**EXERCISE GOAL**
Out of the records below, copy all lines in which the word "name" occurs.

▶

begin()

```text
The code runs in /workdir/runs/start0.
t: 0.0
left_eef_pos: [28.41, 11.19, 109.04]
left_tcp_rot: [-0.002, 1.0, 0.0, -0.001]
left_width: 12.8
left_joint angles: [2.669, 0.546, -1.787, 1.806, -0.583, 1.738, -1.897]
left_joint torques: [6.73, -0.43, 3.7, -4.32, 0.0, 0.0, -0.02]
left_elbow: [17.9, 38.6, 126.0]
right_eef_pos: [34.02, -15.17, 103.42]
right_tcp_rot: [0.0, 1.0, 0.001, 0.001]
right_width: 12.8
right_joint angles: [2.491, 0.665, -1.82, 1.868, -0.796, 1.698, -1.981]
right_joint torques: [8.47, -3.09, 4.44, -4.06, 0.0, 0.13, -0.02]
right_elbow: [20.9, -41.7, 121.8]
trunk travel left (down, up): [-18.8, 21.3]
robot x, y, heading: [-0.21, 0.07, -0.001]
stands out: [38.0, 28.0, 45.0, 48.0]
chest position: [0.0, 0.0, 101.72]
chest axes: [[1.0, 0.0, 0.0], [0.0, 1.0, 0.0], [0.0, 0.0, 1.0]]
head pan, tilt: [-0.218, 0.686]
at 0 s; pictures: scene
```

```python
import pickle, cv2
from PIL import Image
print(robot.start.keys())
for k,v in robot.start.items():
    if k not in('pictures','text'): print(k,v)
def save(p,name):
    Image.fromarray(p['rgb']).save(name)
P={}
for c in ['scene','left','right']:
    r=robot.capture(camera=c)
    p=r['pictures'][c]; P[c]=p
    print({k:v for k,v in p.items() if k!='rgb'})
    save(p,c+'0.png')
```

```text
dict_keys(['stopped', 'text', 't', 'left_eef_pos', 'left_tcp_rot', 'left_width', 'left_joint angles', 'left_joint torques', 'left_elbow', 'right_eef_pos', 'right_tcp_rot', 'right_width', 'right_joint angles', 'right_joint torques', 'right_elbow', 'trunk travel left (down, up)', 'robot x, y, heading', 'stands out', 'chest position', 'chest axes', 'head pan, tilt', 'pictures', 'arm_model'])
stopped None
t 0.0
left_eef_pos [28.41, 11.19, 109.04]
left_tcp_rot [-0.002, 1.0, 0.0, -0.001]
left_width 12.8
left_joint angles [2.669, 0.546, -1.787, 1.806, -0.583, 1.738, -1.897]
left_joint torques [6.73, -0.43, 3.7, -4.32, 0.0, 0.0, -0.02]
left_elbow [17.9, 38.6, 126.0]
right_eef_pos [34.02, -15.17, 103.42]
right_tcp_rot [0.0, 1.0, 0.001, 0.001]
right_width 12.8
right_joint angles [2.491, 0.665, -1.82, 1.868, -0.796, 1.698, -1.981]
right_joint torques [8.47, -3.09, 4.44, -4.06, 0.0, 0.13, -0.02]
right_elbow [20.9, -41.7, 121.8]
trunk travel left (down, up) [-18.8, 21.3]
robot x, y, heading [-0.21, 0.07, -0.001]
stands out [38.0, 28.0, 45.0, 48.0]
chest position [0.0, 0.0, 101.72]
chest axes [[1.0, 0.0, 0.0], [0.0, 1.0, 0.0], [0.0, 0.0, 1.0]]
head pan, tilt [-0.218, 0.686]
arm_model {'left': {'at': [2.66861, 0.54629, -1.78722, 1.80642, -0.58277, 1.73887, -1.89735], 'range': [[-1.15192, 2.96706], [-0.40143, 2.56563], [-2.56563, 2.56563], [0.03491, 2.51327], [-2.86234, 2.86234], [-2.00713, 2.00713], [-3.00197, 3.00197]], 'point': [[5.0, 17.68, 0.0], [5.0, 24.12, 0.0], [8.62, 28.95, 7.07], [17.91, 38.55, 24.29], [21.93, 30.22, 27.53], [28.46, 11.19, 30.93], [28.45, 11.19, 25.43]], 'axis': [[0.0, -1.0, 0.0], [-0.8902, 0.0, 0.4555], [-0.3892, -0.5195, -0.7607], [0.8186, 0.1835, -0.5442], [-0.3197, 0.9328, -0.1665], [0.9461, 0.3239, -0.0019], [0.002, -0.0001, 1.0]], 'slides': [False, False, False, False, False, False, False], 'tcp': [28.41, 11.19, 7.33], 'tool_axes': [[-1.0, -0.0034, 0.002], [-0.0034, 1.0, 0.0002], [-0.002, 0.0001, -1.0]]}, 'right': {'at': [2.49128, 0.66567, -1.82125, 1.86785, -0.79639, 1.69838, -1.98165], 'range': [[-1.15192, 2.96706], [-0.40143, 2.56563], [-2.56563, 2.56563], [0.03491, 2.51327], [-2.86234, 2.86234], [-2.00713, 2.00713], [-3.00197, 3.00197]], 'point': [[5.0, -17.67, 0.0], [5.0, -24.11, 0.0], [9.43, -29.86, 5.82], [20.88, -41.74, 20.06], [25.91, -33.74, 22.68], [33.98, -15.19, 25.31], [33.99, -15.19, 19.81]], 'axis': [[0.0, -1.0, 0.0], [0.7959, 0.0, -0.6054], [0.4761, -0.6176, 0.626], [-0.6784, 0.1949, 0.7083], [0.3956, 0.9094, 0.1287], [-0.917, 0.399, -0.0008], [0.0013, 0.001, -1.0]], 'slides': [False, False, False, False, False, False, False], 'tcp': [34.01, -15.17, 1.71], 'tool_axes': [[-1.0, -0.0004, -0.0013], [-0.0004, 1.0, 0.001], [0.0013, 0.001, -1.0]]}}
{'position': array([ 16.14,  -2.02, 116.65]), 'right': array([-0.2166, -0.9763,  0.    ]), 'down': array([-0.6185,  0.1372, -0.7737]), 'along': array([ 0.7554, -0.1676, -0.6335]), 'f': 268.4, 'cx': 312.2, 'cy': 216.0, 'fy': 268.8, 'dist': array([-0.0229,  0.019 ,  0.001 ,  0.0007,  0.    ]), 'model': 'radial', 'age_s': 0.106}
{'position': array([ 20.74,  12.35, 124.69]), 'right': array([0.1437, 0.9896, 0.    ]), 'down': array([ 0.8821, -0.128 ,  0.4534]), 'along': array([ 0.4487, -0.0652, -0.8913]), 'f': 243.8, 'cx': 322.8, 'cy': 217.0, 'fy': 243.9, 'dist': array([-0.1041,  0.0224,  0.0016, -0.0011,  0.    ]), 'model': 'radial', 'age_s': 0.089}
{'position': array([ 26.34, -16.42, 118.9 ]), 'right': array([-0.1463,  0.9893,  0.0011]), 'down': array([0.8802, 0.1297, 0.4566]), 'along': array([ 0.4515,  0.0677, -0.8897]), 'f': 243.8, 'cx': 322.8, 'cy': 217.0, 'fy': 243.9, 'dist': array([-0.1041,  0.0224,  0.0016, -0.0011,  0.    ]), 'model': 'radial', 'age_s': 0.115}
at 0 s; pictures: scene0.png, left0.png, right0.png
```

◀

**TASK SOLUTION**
def save(p,name):
    Image.fromarray(p['rgb']).save(name)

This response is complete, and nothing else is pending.